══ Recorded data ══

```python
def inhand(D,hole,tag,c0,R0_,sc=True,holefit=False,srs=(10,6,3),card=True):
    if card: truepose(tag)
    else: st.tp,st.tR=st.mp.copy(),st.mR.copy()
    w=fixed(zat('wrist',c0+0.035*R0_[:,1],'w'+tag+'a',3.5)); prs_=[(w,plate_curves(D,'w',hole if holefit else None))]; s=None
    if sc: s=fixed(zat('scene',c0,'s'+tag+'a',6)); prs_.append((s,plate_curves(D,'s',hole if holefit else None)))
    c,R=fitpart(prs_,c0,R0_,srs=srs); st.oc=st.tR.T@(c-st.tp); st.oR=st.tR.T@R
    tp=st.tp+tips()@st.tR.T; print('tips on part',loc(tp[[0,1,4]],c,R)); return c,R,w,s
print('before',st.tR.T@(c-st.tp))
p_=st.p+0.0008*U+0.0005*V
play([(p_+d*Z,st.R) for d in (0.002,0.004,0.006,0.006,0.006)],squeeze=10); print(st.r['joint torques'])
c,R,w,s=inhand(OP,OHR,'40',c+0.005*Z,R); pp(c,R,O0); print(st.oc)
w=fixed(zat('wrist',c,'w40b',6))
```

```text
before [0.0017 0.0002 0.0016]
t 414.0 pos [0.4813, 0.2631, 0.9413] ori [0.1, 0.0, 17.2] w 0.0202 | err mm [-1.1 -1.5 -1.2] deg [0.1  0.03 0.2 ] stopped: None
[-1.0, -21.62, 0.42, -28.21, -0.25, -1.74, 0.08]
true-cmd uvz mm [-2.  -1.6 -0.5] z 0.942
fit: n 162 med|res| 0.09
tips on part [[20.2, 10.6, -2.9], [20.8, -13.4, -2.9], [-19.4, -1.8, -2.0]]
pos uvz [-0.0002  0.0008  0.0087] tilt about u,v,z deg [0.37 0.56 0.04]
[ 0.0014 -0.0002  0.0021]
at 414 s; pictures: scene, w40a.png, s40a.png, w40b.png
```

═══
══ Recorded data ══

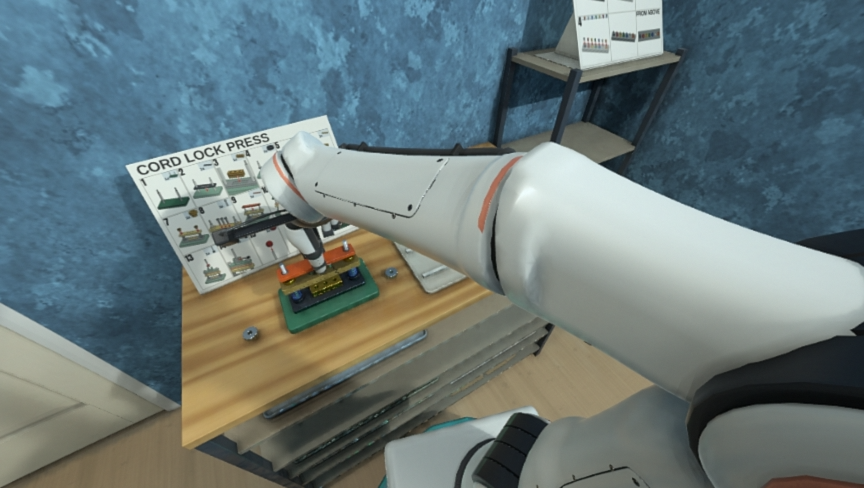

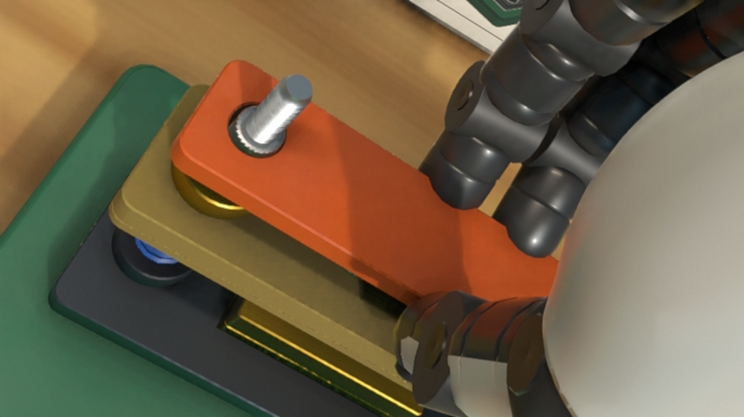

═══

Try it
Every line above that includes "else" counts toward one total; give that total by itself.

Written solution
3